自分たちが学んでいることが世の中でどう活かされているのか、産業界の現場での活用イメージを学生の皆さんに持ってもらいたい、ということで、大学でスポット講義の形で取り組みを紹介する機会をときどきいただきます。その一環で情報系に入学したばかりの1年生にお話する機会がありました。ありがたいことにたくさんの質問をいただきました。多くは講義内容に関するものでしたが、1年生らしい根源的なものもあり、私の所感もあわせて2つ共有させていただきます。
「インターネットは人類のためになると思いますか?」
直前の質疑で誹謗中傷やフェイクニュースといったトピックも出ておりそこから想起されたのか、あるいは、SNSの窮屈さとともに育ってきたデジタルネイティブ世代のもやもやもあったのかもしれません。私としての答えはもちろん「はい」ではありますが、その想いをどう言語化するのか、なかなか難しいものがありました。そこで思い至ったのは、毎年実施しているこの講義自体がここ数年オンライン・オフラインを織り交ぜていることでした。以前であればオンラインではなく休講だったことでしょう。また、今の私の管掌の組織でも、首都圏以外に移住して問題なく業務にあたっているメンバーが多くいます。コロナ禍という大きなインパクトを経て、社会の方が対応しインターネットの可能性が拡がった、いいかえれば、人間社会がまだまだ技術のポテンシャルを充分に引き出せていない、ということかと思います。
「中高生に情報教育が進むことをどう思いますか?」
中学のころの経験がきっかけで情報系を志したとのことで、非常にうれしく思いました。情報処理学会の一員としては、こうした人材が増えていってくれればと期待します。私の世代では国内で1学年が200万人くらい、それが今では半分くらいになっています。国際的に競争が高まっているこの領域で、より多くの専門人材が求められるなか、今はまだ少ない女性も含め多くの方々に興味を持っていただきたいところです。
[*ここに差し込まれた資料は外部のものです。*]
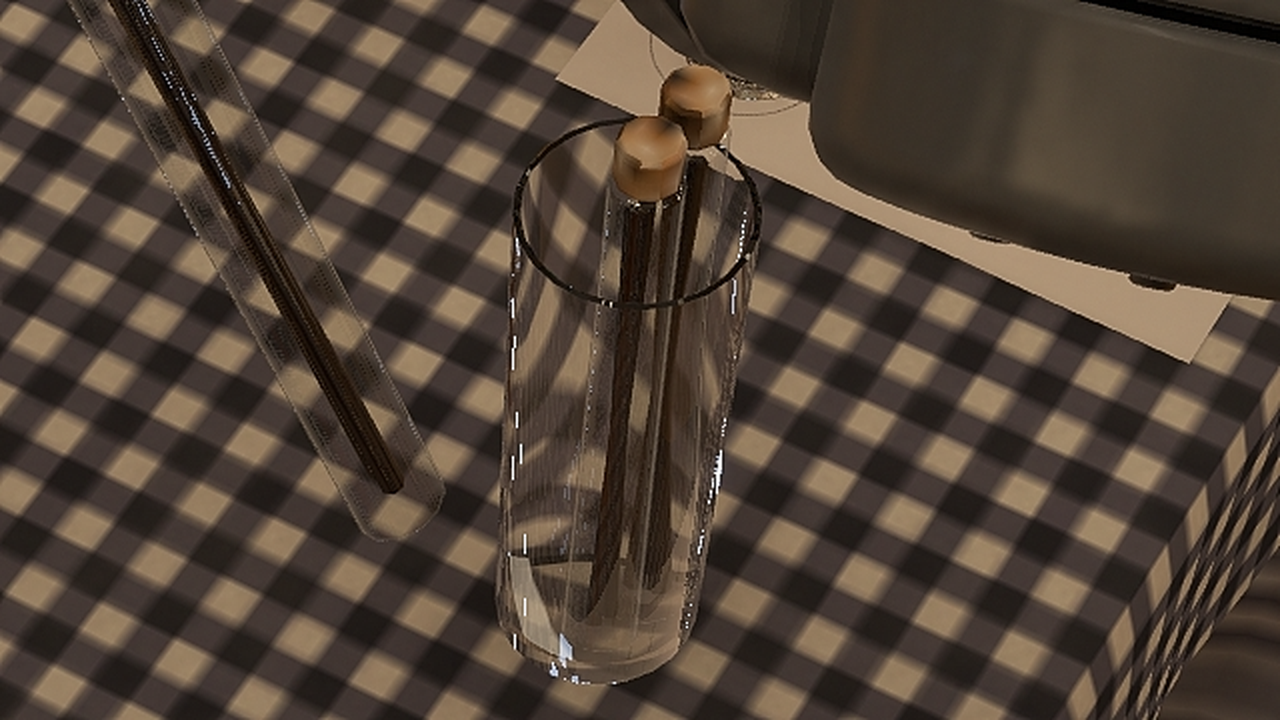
一方で、専門以外の人材の裾野が拡がっていくことも重要です。先日、nihuBridge
☆1(人間文化研究機構による研究資源のデジタル共有サイト)の活用の一環として小中学校で授業に活用している、という話を伺いました。文系・理系といった色分けが始まる前の世代に、人文系のコンテンツが、デジタルで届く、というハイブリッドぶりに大変感銘を受けました。1つめの質問でふれた、社会が技術を使いこなしていく、という観点からも、こうした取り組みが数年後数十年後に漢方薬のように効いてくることを大きく期待しております。